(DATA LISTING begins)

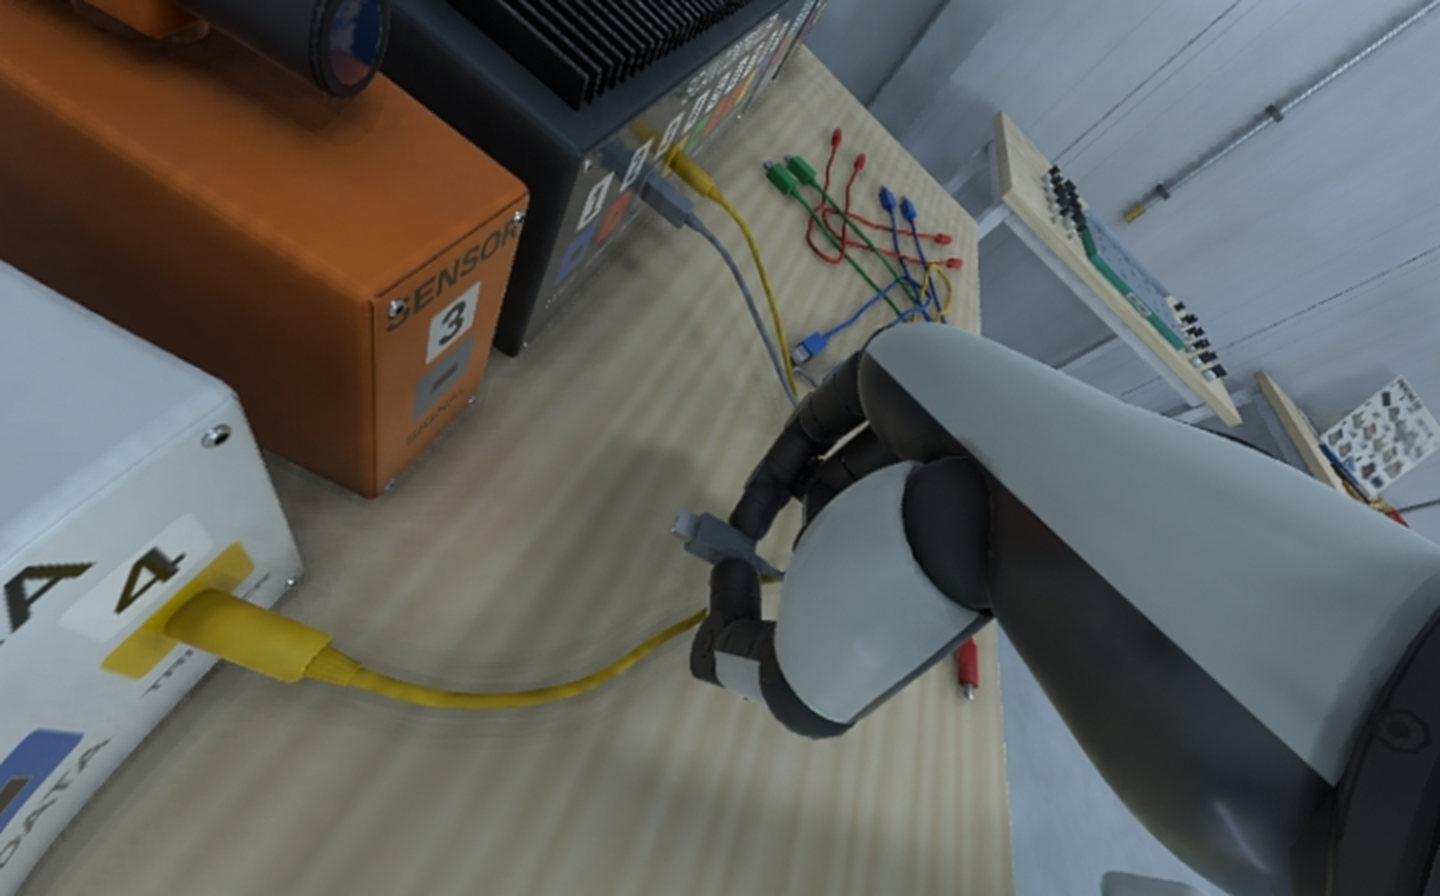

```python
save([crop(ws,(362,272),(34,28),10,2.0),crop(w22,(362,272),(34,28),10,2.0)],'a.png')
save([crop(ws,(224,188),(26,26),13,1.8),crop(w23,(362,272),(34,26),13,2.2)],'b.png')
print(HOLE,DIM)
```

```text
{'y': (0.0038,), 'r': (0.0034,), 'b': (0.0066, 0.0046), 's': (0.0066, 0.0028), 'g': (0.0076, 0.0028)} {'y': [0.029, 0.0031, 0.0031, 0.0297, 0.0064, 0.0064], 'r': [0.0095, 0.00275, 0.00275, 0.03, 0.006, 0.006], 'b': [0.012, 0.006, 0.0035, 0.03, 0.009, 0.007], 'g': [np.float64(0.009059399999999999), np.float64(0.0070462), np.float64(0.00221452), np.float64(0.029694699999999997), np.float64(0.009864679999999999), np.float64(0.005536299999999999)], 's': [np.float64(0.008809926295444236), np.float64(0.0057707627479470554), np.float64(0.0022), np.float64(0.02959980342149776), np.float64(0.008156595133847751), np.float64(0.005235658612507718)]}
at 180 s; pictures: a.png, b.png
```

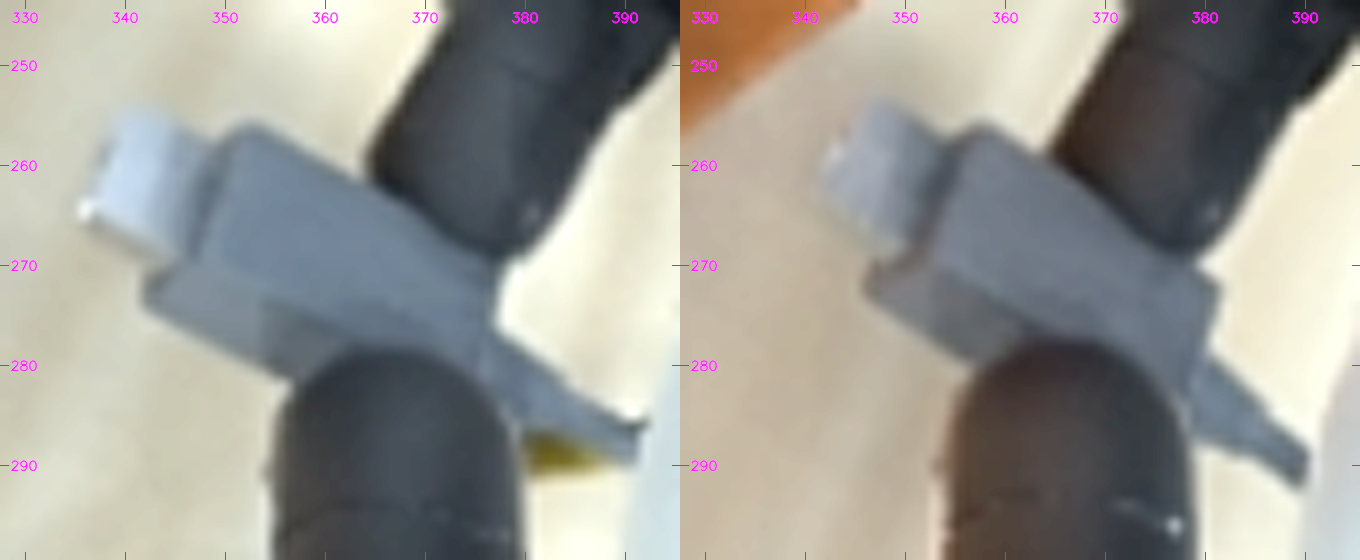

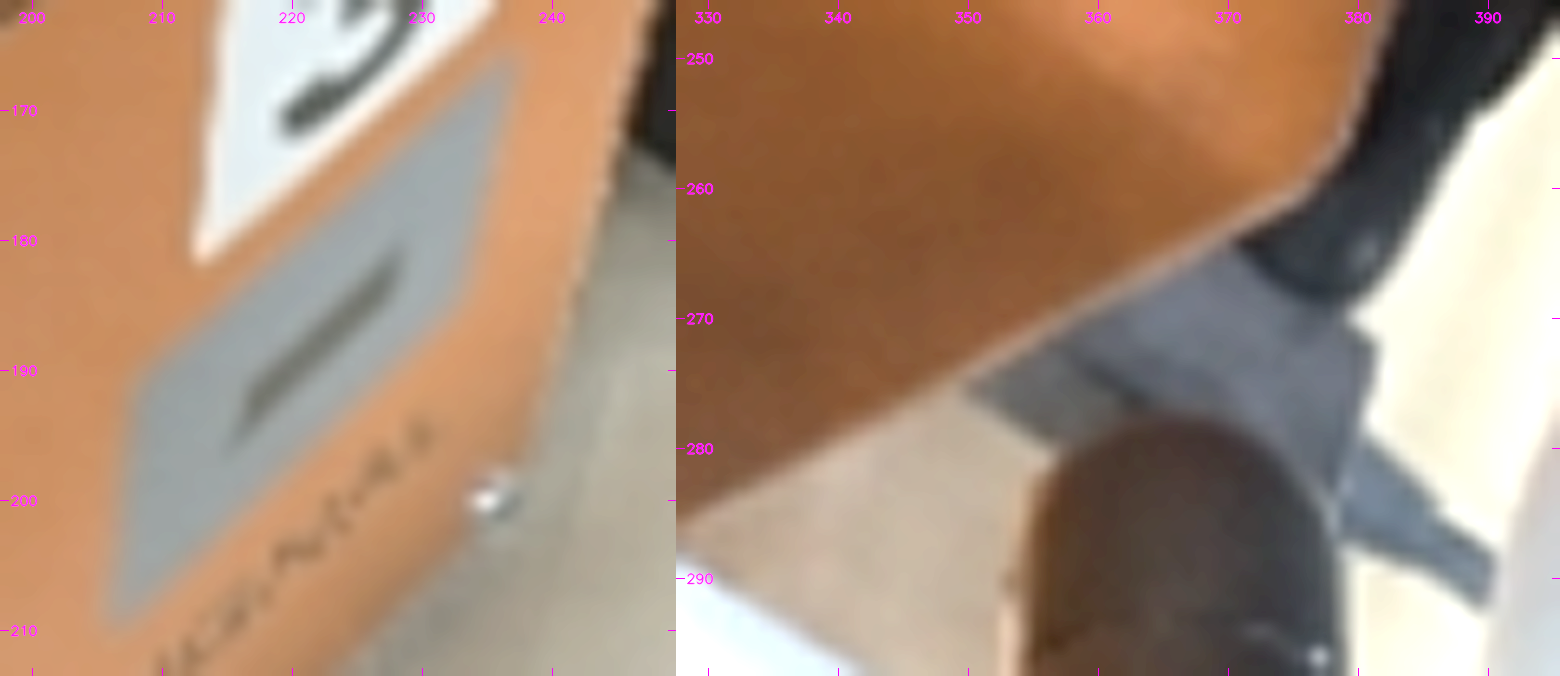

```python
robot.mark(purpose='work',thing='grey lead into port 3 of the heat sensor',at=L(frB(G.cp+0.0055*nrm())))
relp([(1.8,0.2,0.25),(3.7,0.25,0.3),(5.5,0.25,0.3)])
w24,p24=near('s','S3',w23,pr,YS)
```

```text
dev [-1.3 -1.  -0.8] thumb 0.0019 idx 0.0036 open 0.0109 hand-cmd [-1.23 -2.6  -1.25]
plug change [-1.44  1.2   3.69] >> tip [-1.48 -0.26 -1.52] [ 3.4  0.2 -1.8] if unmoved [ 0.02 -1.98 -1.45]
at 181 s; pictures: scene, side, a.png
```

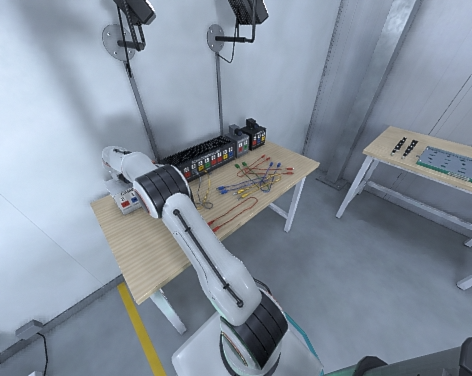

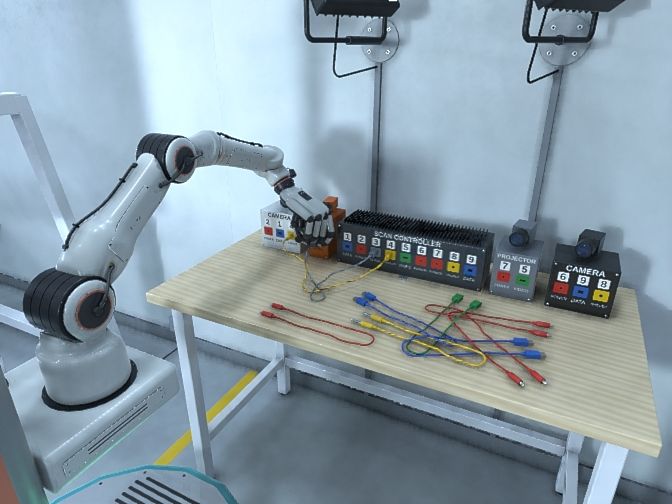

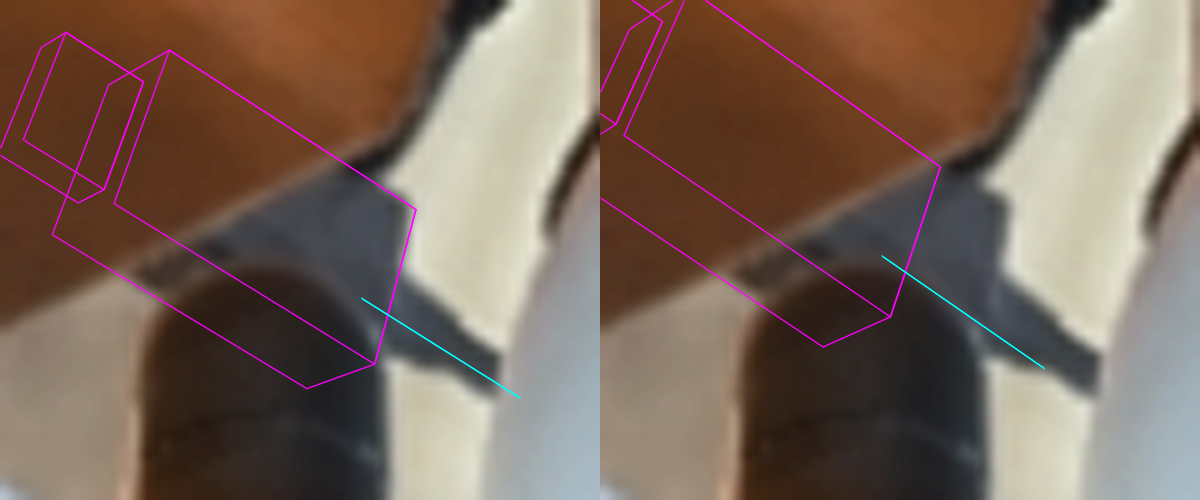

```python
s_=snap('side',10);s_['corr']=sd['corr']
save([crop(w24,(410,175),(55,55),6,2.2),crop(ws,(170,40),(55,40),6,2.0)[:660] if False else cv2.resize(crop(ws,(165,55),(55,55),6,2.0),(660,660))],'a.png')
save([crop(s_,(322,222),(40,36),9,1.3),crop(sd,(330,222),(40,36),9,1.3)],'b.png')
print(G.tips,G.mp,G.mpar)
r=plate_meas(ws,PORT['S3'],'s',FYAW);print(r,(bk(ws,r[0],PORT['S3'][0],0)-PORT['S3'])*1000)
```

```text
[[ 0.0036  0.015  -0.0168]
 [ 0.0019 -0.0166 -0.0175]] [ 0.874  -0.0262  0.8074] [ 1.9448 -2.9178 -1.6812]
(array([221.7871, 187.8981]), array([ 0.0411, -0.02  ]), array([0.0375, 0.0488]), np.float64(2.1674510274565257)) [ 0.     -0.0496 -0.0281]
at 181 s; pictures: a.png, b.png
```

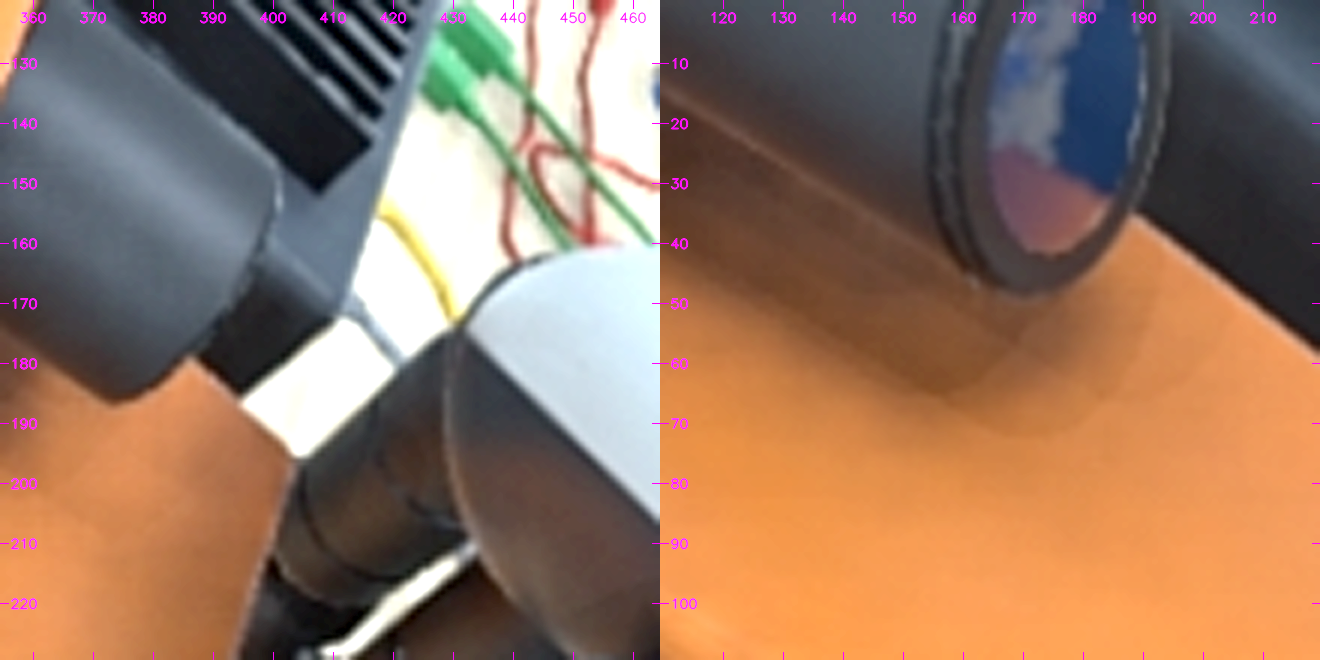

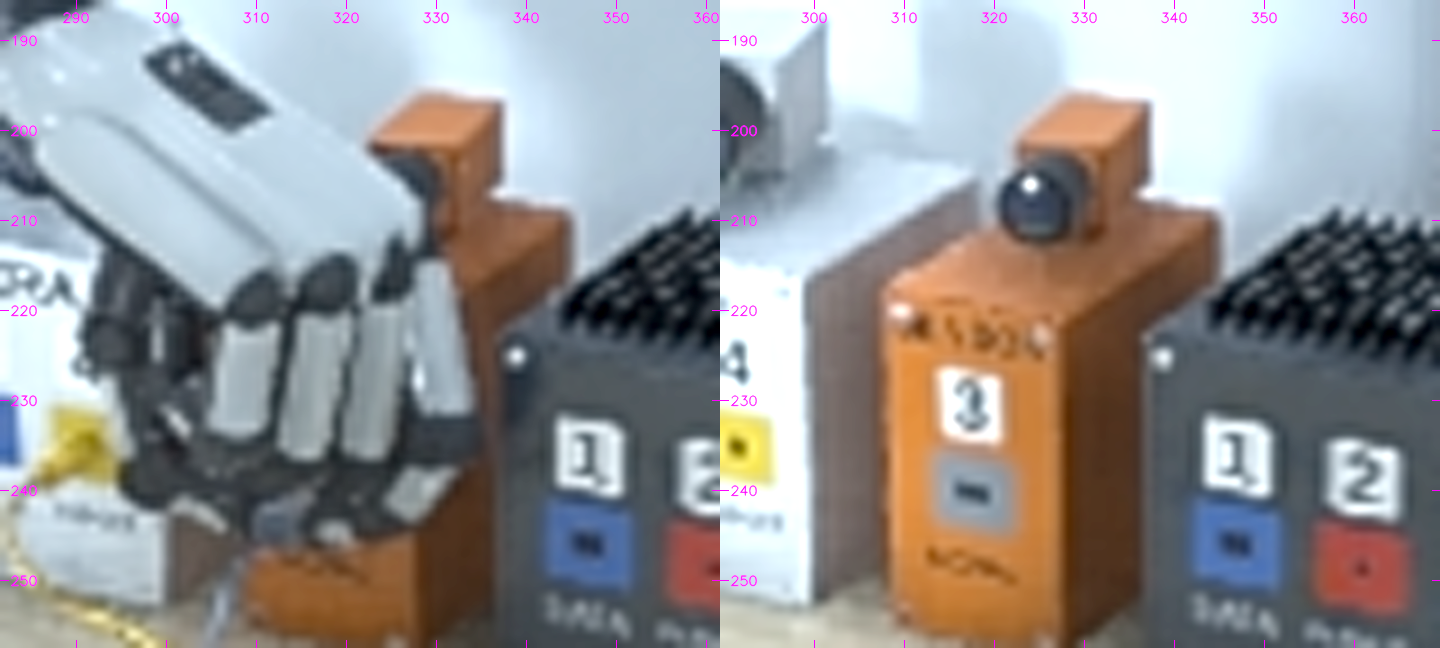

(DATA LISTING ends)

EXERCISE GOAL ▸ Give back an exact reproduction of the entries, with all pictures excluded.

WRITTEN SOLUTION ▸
```python
save([crop(ws,(362,272),(34,28),10,2.0),crop(w22,(362,272),(34,28),10,2.0)],'a.png')
save([crop(ws,(224,188),(26,26),13,1.8),crop(w23,(362,272),(34,26),13,2.2)],'b.png')
print(HOLE,DIM)
```

```text
{'y': (0.0038,), 'r': (0.0034,), 'b': (0.0066, 0.0046), 's': (0.0066, 0.0028), 'g': (0.0076, 0.0028)} {'y': [0.029, 0.0031, 0.0031, 0.0297, 0.0064, 0.0064], 'r': [0.0095, 0.00275, 0.00275, 0.03, 0.006, 0.006], 'b': [0.012, 0.006, 0.0035, 0.03, 0.009, 0.007], 'g': [np.float64(0.009059399999999999), np.float64(0.0070462), np.float64(0.00221452), np.float64(0.029694699999999997), np.float64(0.009864679999999999), np.float64(0.005536299999999999)], 's': [np.float64(0.008809926295444236), np.float64(0.0057707627479470554), np.float64(0.0022), np.float64(0.02959980342149776), np.float64(0.008156595133847751), np.float64(0.005235658612507718)]}
at 180 s; pictures: a.png, b.png
```



```python
robot.mark(purpose='work',thing='grey lead into port 3 of the heat sensor',at=L(frB(G.cp+0.0055*nrm())))
relp([(1.8,0.2,0.25),(3.7,0.25,0.3),(5.5,0.25,0.3)])
w24,p24=near('s','S3',w23,pr,YS)
```

```text
dev [-1.3 -1.  -0.8] thumb 0.0019 idx 0.0036 open 0.0109 hand-cmd [-1.23 -2.6  -1.25]
plug change [-1.44  1.2   3.69] >> tip [-1.48 -0.26 -1.52] [ 3.4  0.2 -1.8] if unmoved [ 0.02 -1.98 -1.45]
at 181 s; pictures: scene, side, a.png
```




```python
s_=snap('side',10);s_['corr']=sd['corr']
save([crop(w24,(410,175),(55,55),6,2.2),crop(ws,(170,40),(55,40),6,2.0)[:660] if False else cv2.resize(crop(ws,(165,55),(55,55),6,2.0),(660,660))],'a.png')
save([crop(s_,(322,222),(40,36),9,1.3),crop(sd,(330,222),(40,36),9,1.3)],'b.png')
print(G.tips,G.mp,G.mpar)
r=plate_meas(ws,PORT['S3'],'s',FYAW);print(r,(bk(ws,r[0],PORT['S3'][0],0)-PORT['S3'])*1000)
```

```text
[[ 0.0036  0.015  -0.0168]
 [ 0.0019 -0.0166 -0.0175]] [ 0.874  -0.0262  0.8074] [ 1.9448 -2.9178 -1.6812]
(array([221.7871, 187.8981]), array([ 0.0411, -0.02  ]), array([0.0375, 0.0488]), np.float64(2.1674510274565257)) [ 0.     -0.0496 -0.0281]
at 181 s; pictures: a.png, b.png
```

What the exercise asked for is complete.